Now when I “play”, I spend time with my family, read a book, care for my chickens and garden, and began DIY projects. I love my life!
My relationship with my husband, through dating and now marriage, I have really changed as a person…for the better of course. I did not realize it but I was a very tense person and I didn’t know when to stop…working, partying, playing or socializing. In looking back, I realize that I was a very tired person who was also physically and mentally unhealthy. I was young. Plain and simple. Young and stupid and careless. Of course, I am not saying that everything I did was unhealthy because I made some really great friends and went on some amazing adventures. I learned so much back then that it has made me a better person. That leads to present day where I have been happily married for five years but together for seven years. In the early years, I worked hard at my jobs and often brought work home to the chagrin of my husband. He was very helpful, accommodating and understanding but after a few years he saw the damage I was doing to myself and to our relationship. The damage to myself was more disconcerting than the relationship because it was obvious we were very much in love (and still are) and that we’d work through those issues. I was stressed quite a bit and overwhelmed so often that I would cry or vent so often that I was it pained my husband. That is not fair nor is it respectful.
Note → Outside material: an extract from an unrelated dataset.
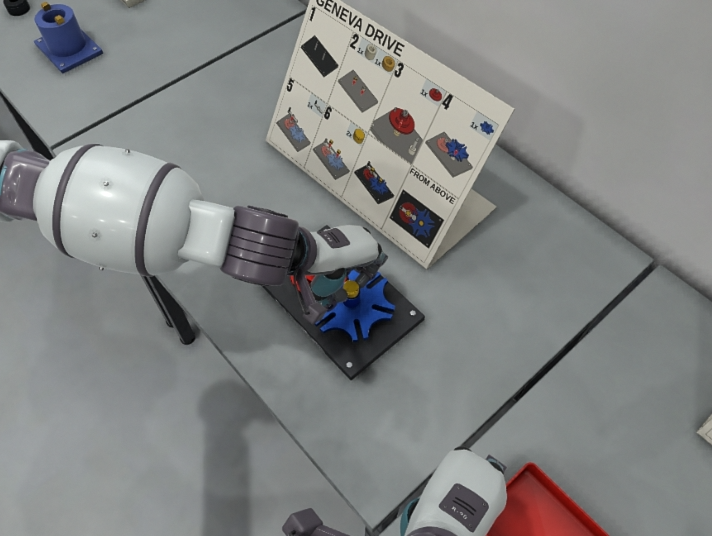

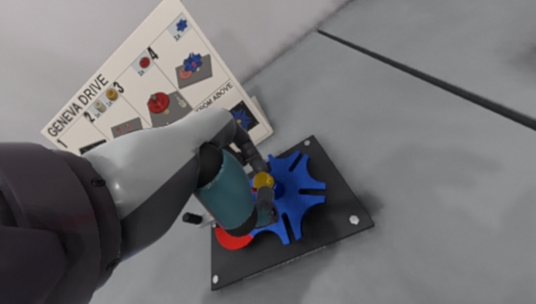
In the years that followed, I became painfully aware of certain things, people and organizations I had to detach myself from because the effort became one-sided. I felt unappreciated and I was treated very unfairly and disrespectfully be several people I thought were my friends and comrades. My husband helped me tread these dark waters and dark times because I was reluctant to give them up because I felt obligated. I was shamed by these people for doing things the way I did. The point of this story is that I was always on the go and I did not know how to say “no.” I was not very good at relaxing or letting things roll of my shoulders. I let things and people get to me.
It was a long and hard journey to get to where I am now. To relax, I read a book, watch a funny sitcom, feed and care for my daughter’s hens, have a conversation with my husband, clean and tidy up our house and tackle DIY projects. I love my life and I love the fact that I can consciously make myself relax because a stressed and overwhelmed me would not fair or respectful to the people around me especially my husband and daughter.
I like to think I work hard enough to accomplish the allotted tasks but I also feel I could always work harder. There are times where I feel like I worked too hard and can usually tell by the long hours I worked and the fact that I dream about my to-do list at work. Then again, I do not agree with the notion that the more hours you clock in, the more you are considered a hard worker. That is because I, personally, can get a large amount of tasks done in a short amount of time. Of course, there are days when I am sitting in front of my computer for hours on end and ready to pull my hair out trying to reach a deadline.
I know I work hard because I come into my office each morning and I have my to-do list I need to accomplish. I am physically and mentally conscious of what I need to get done for the day. It is not always easy because there are somedays I am just plain tired or overwhelmed. And that is the reality of being an adult, right?